I was at least twenty-five pages into the book before I thought to add it to Goodreads, where I like to keep track of how many pages I’ve read. But what did I find but a rating–five stars! –that I’d already posted in 2019. Not only had I read it, but I’d written myself a paragraph or two of notes so I could remember what I’d liked. (That enormous piano in Bea Nightingale’s New York apartment did seem a little familiar.) Anyway, I enjoyed the book again, though I would have to say that Ozick peppers her writing with some very pungent smells. Still, the writing is unfailingly witty. Bea’s wayward nephew Julian Nachtigall (Bea’s brother Marvin has kept the original family name) fancies himself a literary expatriate in Paris. He flirts with American girls by asking them wryly, Gertrude or Alice? in apparent reference to Gertrude Stein and her lover. Bea, however, claims to be asking herself Hamlet’s own question: to Bea, or not to Bea? She responds drily to her ungrateful brother’s scornful letters, abetting Julian and his Romanian refugee wife with an accumulation of lies. And even before she manages to cast off her ex-husband Leo’s enormous piano, Julian’s younger sister Iris declares her independent aunt Bea “terrifically brave.” Still, when Bea finally holds Leo’s symphony in her hands, she can’t help seeing its key signature, “Bea Minor,” as a bit of a slur.
…
Nobel Prize-winning author Herta Muller was born in Romania in 1953 to German-speaking parents. After the war, Romania deported many ethnic Germans to Soviet forced labor camps. Such is the fate of Leo Auberg, the narrator of The Hunger Angel (translated by Philip Boehm). Muller conducted extensive interviews with poet and camp survivor Oskar Pastior with the intention of co-writing a novel about the camps, where her own mother spent five years. But Pastior died, and Muller was left to complete the project on her own (see the Afterword).
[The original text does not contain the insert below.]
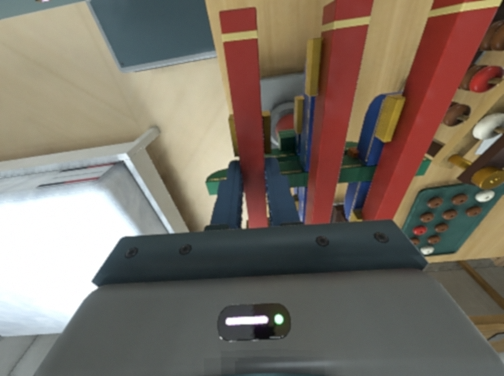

When seventeen-year-old Leo is deported, he is eager to leave home. There is a collar of silence around his homosexuality that he associates with the lamb around the shoulders of the statue of a saint near the cathedral. Leo’s relatives equip him with an assortment of castoffs–after all, what does it matter what he brings to the camp? –which he packs into the case that is removed from the family’s gramophone. But his grandmother assures him, “I know you’ll come back.”
Before long, “the hunger angel climbs to the roof of [Leo’s] mouth and hangs his scales” (p. 77). What follows is a brutal evocation of starvation conditions, but the book is so beautifully written that it’s hard to tear oneself away. After work, the inmates are allowed to go begging for food before they return to the camp, and Leo brings a piece of coal as an offering. A Russian woman whose son has been deported to Siberia gives him a liter of potato soup and, when his nose starts running, a white batiste handkerchief. Leo can neither use this handkerchief nor trade it for food because he comes to believe that “the handkerchief was my fate. And once you let your fate pass out of your hands, you’re lost. I was convinced that my grandmother’s parting sentence I KNOW YOU’LL COME BACK had turned into a handkerchief” (p. 74). Muller explores the distortions of identity, compassion, and humanity that take place in the camp, along with the difficulties of adjusting to freedom afterward. I heartily recommend this book, but only if you are made of very strong stuff.